Saturday, 20 August 2016
Woman is the Future of Man | Hong Sang-soo, 2004
Woman is the Future of Man | Hong Sang-soo, 2004
A brown-green sack with a white drawstring cord. Once, this bag was owned by a male university student, who had filled it with pebbles and punched it every morning and night to make his fist stronger. When he brings a girl back to his place during the daytime, he demonstrates his technique off the clock, beaming. She looks on. They have sex. He comes too soon.

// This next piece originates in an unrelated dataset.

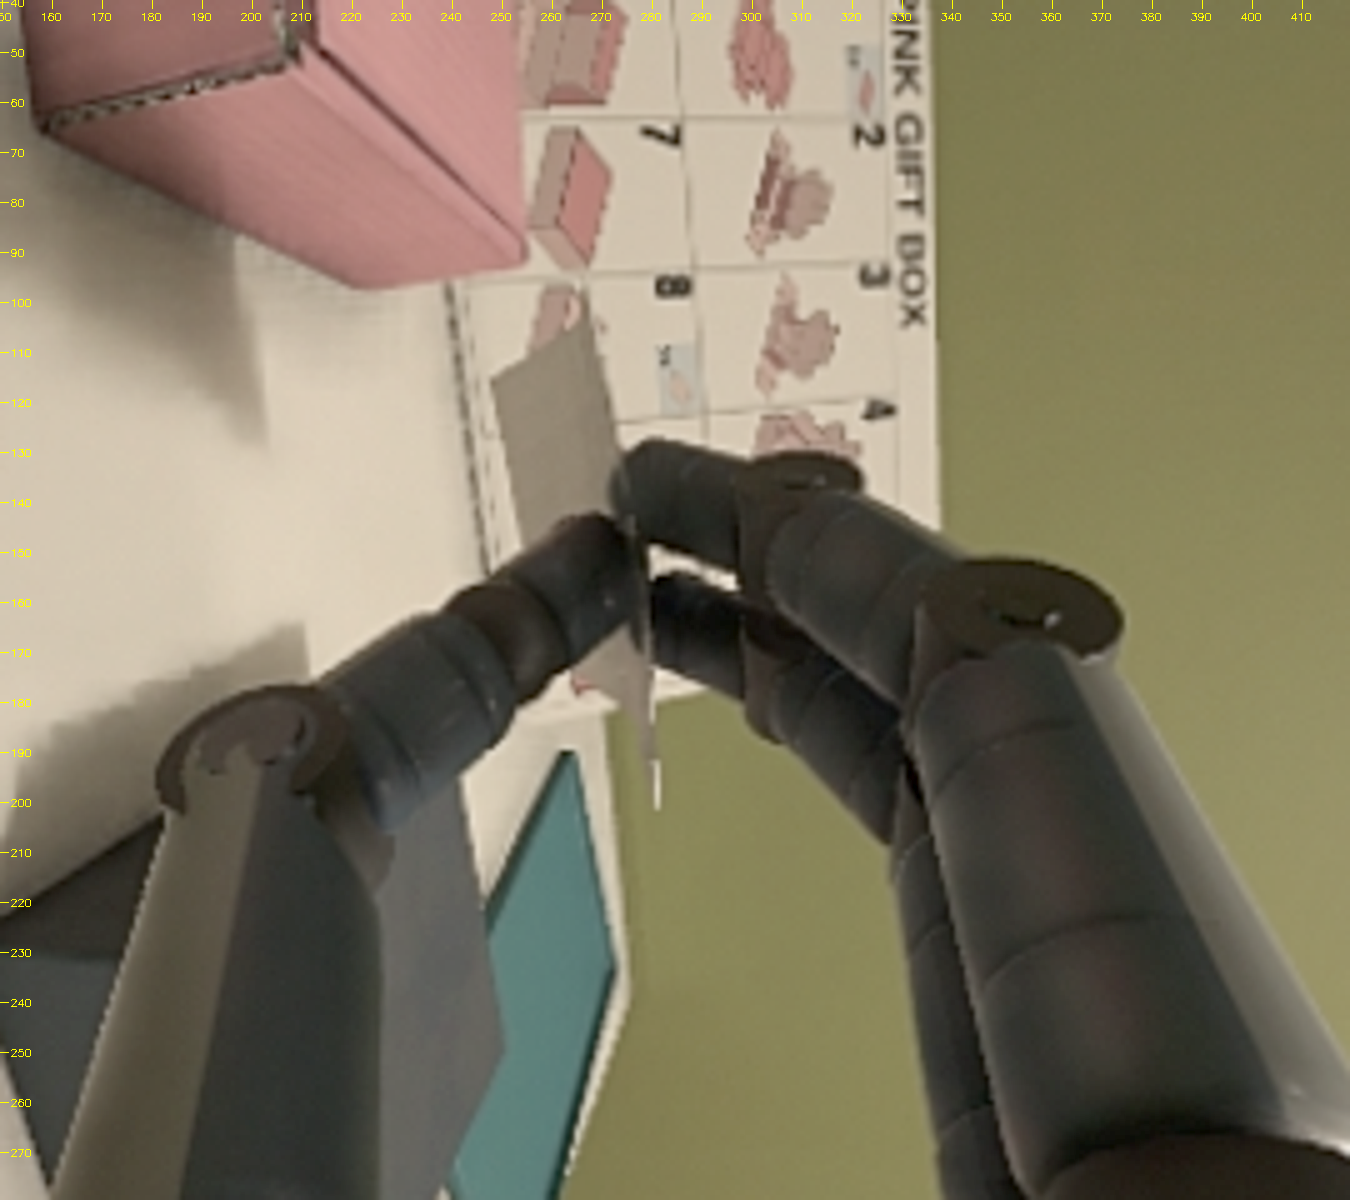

Years pass. The student, now a married professor of Western art, sees a man carrying a similar green-brown sack over his shoulder in the snow. Snow, he says, makes him sentimental, but he lives in the past whatever the weather. He watches this man, a stranger, for a while. Seeing this bag means something to him. It reminds him of his younger days, when showing off his punches was enough to impress girls. Now, those times seem to be getting further and further away. In his eyes, his life used to be better, easier, more exciting.
But now he has a wife, a home, a promising career. He's not a student anymore — he's a man. Youth is something to grow out of, not to cling onto. The memories he wallows in are not good ones. They're empty, unsatisfying, regressive. His bag of pebbles should be a thing of the past. He shouldn't need them anymore. But he's still in his parents' home, punching a bag of stones, hoping to impress a girl. He never sees the man with the bag make it round the corner. Maybe he doesn't want to.